As I understand many of the Android applications are written in a Google 
version of Java – they wrote their own clean room version of the Java Virtual 
Machine called Dalvik  which was optimised for low power consumption and memory 
use (register based).   But standard Java with the Android libraries can be 
compiled to run on Android.

The examples on the DelphiDroid project used C# and VS to read the DFM and 
create much (but not all of the program) as Java code.

I would guess a Delphi cross compiler is likely to aim at whatever VM and 
libraries runs commonly on Android.   I would imagine that loss of native code 
is a disadvantage, but portability over lots of processors and handsets would 
be easier, and that the Dalvik virtual machine is likely very well optimised 
for Android anyway so it would be a shrewd way to do it.   Also compiling or 
converting Delphi to Java code is likely to be not too difficult a job either.

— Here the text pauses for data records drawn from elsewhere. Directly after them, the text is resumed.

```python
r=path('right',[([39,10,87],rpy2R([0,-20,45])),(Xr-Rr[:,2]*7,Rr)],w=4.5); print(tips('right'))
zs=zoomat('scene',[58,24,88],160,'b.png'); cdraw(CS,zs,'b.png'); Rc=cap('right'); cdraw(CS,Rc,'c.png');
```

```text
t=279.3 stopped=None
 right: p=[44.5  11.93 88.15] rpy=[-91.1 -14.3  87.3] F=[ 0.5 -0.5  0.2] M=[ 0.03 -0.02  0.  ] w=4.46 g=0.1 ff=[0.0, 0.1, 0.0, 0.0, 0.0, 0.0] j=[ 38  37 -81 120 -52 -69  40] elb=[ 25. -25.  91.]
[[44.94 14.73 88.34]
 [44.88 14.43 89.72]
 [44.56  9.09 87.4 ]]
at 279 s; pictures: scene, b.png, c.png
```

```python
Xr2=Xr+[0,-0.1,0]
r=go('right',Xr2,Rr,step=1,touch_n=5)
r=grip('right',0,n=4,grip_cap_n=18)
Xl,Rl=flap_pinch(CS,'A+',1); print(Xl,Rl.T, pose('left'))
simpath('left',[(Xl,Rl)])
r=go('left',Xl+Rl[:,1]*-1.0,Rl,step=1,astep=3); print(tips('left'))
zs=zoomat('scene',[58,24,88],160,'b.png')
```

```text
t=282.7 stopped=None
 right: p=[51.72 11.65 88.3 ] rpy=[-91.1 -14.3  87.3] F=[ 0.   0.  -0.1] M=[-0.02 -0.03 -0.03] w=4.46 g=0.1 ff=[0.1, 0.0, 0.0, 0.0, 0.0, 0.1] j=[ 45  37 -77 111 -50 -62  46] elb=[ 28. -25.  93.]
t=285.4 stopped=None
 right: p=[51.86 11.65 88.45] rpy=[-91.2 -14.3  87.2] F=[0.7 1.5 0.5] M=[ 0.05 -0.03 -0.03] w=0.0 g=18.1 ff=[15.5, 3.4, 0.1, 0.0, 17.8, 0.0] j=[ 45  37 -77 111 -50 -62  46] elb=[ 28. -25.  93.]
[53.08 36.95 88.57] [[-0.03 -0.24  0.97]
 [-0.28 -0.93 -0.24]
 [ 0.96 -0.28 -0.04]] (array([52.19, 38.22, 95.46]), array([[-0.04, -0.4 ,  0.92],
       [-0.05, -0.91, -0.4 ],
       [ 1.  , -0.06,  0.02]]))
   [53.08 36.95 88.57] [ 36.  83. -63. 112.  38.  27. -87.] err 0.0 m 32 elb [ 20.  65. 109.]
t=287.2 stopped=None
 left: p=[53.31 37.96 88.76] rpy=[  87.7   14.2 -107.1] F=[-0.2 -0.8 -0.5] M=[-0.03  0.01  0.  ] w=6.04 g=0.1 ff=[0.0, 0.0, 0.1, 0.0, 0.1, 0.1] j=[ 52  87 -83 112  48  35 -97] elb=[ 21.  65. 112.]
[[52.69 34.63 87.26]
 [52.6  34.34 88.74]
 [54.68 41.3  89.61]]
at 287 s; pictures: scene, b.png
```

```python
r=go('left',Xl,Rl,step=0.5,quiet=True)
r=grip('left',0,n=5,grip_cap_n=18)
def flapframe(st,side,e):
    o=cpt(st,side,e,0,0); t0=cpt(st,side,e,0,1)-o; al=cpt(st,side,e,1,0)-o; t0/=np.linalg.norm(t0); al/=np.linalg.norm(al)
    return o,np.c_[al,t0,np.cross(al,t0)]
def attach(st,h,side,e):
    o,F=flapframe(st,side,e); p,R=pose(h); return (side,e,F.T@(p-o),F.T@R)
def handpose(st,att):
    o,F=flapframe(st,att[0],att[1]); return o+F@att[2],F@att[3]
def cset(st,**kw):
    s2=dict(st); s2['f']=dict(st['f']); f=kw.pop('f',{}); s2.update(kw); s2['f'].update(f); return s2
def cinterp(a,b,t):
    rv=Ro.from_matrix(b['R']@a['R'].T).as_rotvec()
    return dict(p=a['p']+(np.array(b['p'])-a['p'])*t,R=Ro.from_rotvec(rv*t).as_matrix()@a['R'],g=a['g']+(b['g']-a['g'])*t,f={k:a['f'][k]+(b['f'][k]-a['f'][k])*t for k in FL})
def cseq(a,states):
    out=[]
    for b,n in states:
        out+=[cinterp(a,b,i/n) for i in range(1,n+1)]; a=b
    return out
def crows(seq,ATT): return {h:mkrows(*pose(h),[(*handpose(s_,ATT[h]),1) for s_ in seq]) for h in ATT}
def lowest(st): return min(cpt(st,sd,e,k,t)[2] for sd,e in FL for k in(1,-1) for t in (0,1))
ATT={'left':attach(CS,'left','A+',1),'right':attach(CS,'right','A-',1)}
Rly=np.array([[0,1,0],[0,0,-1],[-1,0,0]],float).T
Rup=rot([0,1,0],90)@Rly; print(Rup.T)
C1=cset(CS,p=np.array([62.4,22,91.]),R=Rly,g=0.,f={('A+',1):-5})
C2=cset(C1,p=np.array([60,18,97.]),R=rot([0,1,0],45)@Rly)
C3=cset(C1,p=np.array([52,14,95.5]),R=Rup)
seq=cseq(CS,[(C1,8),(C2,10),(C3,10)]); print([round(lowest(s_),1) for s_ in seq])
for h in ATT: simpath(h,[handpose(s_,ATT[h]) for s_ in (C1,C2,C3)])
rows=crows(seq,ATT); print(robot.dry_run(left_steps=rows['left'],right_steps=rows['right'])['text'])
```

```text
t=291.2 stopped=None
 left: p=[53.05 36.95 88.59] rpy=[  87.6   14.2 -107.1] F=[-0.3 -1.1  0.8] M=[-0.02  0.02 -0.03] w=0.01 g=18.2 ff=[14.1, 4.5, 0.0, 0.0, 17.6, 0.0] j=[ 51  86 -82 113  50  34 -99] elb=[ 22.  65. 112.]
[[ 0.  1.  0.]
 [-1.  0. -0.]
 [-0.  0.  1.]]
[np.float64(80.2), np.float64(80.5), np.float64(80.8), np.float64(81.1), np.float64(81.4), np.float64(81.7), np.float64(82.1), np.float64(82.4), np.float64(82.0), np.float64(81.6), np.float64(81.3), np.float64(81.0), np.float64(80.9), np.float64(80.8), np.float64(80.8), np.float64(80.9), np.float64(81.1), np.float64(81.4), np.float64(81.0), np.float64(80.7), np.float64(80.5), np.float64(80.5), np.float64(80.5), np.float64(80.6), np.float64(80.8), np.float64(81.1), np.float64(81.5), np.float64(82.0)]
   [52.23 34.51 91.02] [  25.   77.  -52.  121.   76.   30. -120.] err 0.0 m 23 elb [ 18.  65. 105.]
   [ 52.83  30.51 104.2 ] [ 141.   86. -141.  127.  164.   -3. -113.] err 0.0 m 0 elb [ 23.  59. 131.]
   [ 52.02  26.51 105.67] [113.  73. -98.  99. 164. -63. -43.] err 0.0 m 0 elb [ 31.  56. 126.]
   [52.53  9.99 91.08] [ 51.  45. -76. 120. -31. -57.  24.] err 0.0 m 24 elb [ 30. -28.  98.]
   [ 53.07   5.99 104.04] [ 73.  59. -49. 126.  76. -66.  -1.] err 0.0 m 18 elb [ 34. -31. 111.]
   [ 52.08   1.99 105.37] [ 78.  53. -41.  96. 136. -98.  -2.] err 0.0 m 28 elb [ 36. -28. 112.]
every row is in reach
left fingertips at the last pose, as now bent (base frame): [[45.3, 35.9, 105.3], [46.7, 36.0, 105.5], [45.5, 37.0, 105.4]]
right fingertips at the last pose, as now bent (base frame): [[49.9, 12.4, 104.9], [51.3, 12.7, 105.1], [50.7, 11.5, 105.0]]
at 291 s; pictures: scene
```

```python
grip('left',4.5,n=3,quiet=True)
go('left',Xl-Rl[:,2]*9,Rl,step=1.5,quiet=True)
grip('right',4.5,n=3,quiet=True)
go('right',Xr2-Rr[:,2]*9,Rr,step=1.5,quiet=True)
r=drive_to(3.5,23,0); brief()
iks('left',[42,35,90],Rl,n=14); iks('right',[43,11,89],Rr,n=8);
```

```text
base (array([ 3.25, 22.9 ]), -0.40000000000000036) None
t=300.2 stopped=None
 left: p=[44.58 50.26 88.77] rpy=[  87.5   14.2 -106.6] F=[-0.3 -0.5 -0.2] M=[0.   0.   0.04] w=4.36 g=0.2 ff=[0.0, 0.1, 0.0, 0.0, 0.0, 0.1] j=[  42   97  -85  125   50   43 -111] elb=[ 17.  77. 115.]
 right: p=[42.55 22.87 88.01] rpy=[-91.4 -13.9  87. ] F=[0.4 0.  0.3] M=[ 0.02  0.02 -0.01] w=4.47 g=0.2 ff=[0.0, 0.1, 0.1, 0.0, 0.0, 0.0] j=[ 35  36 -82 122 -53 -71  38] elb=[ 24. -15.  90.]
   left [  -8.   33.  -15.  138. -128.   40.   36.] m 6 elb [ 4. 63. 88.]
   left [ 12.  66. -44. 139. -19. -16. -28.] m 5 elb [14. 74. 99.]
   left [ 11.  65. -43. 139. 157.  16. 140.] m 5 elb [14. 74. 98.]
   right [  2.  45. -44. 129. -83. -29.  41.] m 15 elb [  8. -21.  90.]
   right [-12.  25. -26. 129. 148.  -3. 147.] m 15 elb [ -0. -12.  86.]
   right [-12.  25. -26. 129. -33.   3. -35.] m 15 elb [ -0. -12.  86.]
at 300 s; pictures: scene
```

As a further reason for not going to native code, the whole original reason 
that Unix and linux were able to run on so much hardware was that as much of 
the OS as possible was not written in machine code – its all in C and libraries 
and has a huge number of API ‘s for C and other languages.   I think pretty 
much only parts of device drivers have to be in machine code, and that a C 
compiler has to be available for a new processor.  This is another reason (on 
top of being free and tuned and debugged for 40 years) that the unix/linux 
kernel became universally available on everything from phones to 
supercomputers.    Android Dalvik applications run no doubt as a layer on the 
linux kernel calling the standard Unix/linux system calls so there is likely 
not much effort in making a Dalvik Virtual Machine for new phone architectures 
either.

As a aside - Not using the standard Java Virtual Machine has caused a law suit 
between Oracle and Google on the grounds that if they don’t use the JVM from 
Sun/Oracle they are violating the terms of use.   However Java is supposed to 
be open sourced so most observers think that Oracle is simply trying to get 
some revenue from Android – they are hoping Google will settle with damages in 
order to not hold up Android.   Typical behaviour apparently from Larry Ellison 
who’s motto is “not only does Oracle have to win, everyone else has to lose”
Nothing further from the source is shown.